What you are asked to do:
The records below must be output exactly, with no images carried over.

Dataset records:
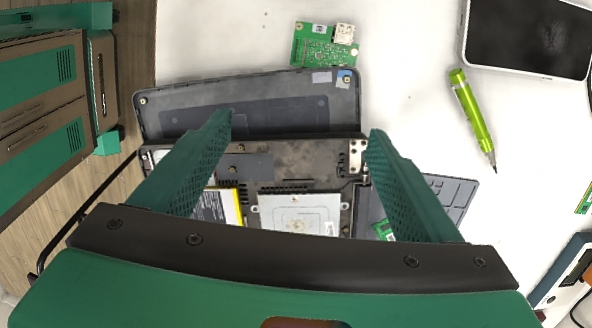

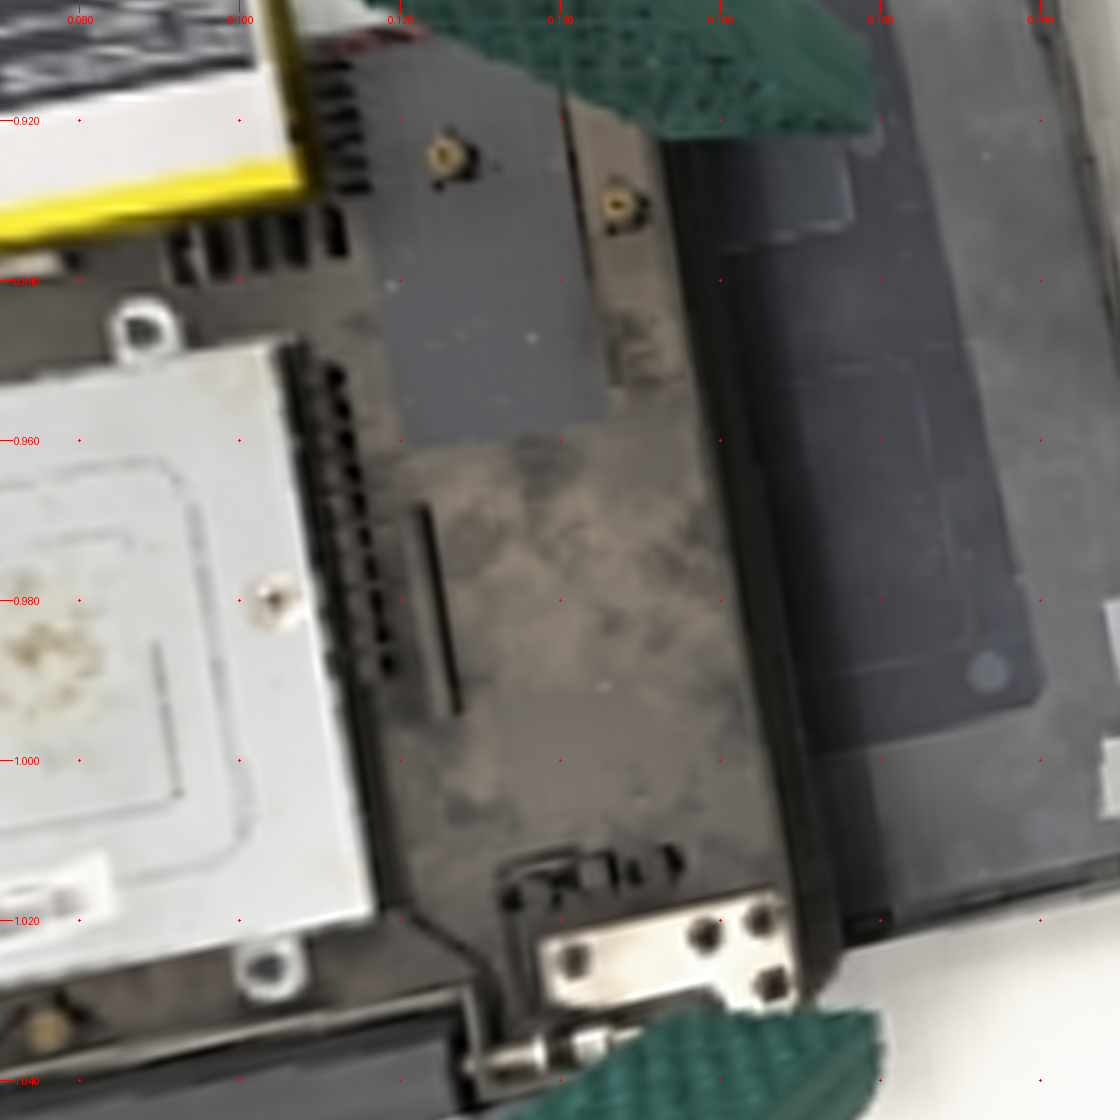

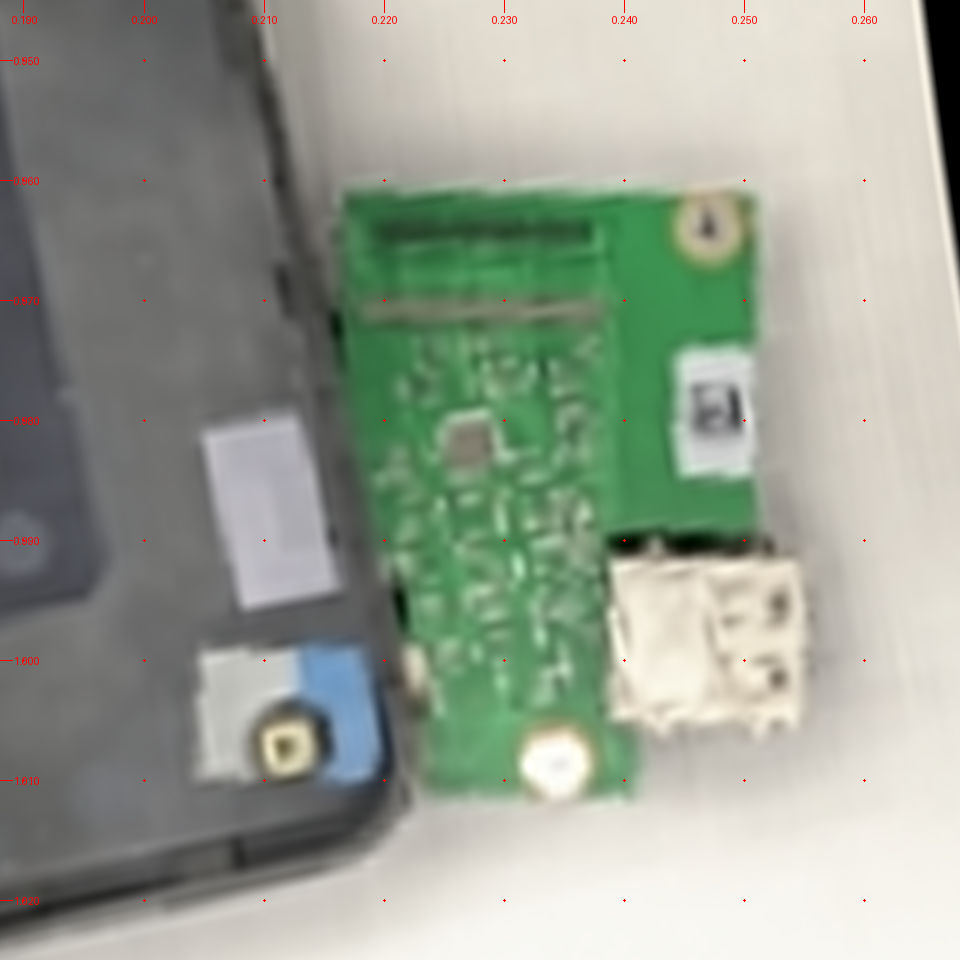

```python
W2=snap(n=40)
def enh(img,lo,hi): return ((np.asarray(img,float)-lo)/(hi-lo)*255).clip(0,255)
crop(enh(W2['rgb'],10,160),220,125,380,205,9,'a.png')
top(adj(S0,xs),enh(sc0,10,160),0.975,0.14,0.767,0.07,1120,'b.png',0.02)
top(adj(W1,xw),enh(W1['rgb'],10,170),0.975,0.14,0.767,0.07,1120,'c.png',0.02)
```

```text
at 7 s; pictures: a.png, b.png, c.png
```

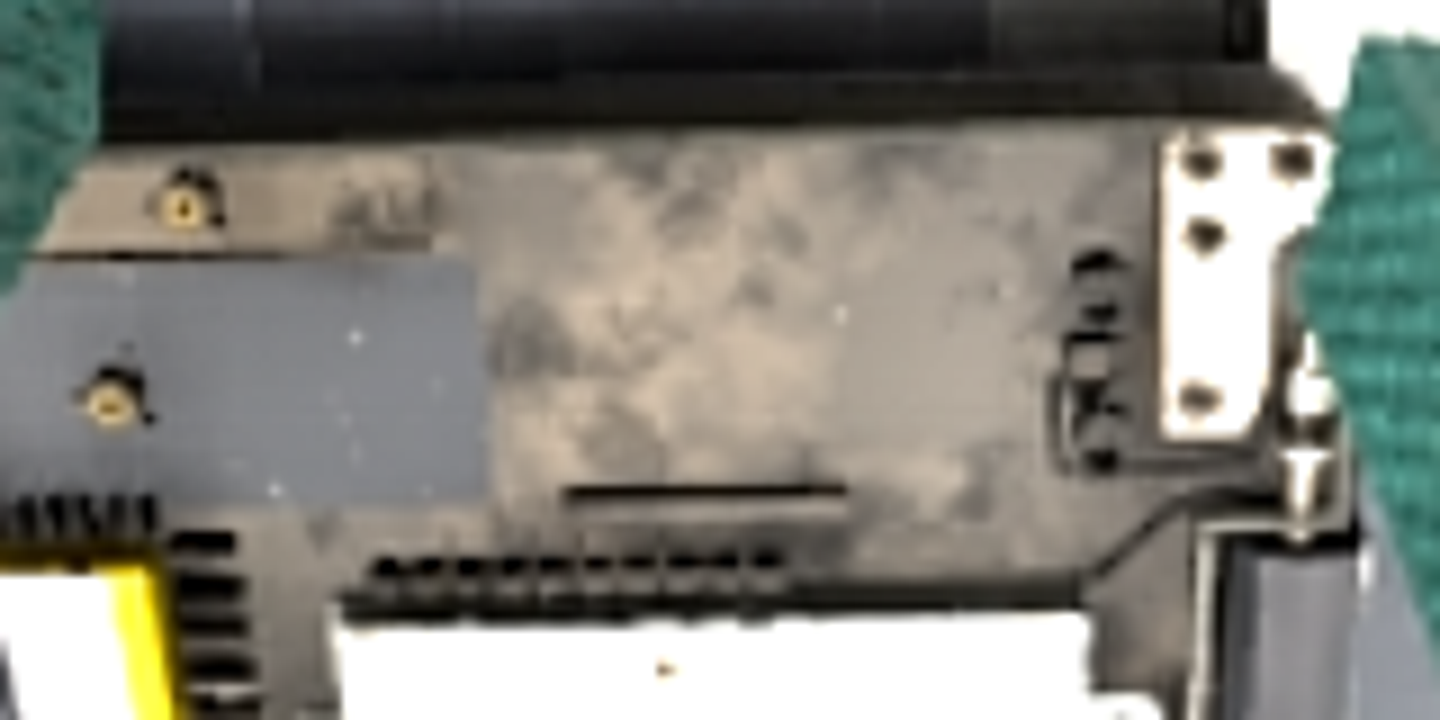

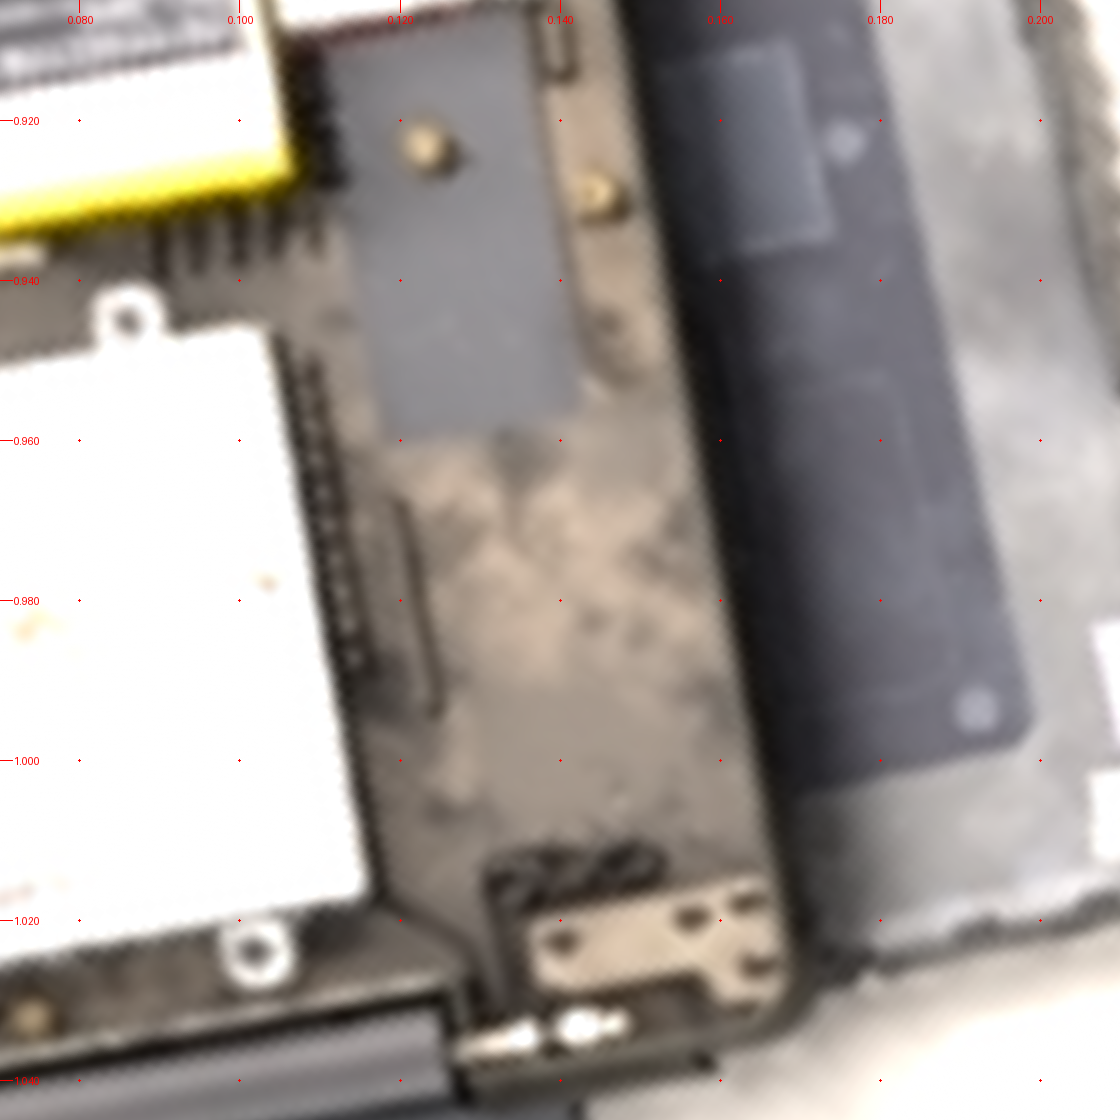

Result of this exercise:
```python
W2=snap(n=40)
def enh(img,lo,hi): return ((np.asarray(img,float)-lo)/(hi-lo)*255).clip(0,255)
crop(enh(W2['rgb'],10,160),220,125,380,205,9,'a.png')
top(adj(S0,xs),enh(sc0,10,160),0.975,0.14,0.767,0.07,1120,'b.png',0.02)
top(adj(W1,xw),enh(W1['rgb'],10,170),0.975,0.14,0.767,0.07,1120,'c.png',0.02)
```

```text
at 7 s; pictures: a.png, b.png, c.png
```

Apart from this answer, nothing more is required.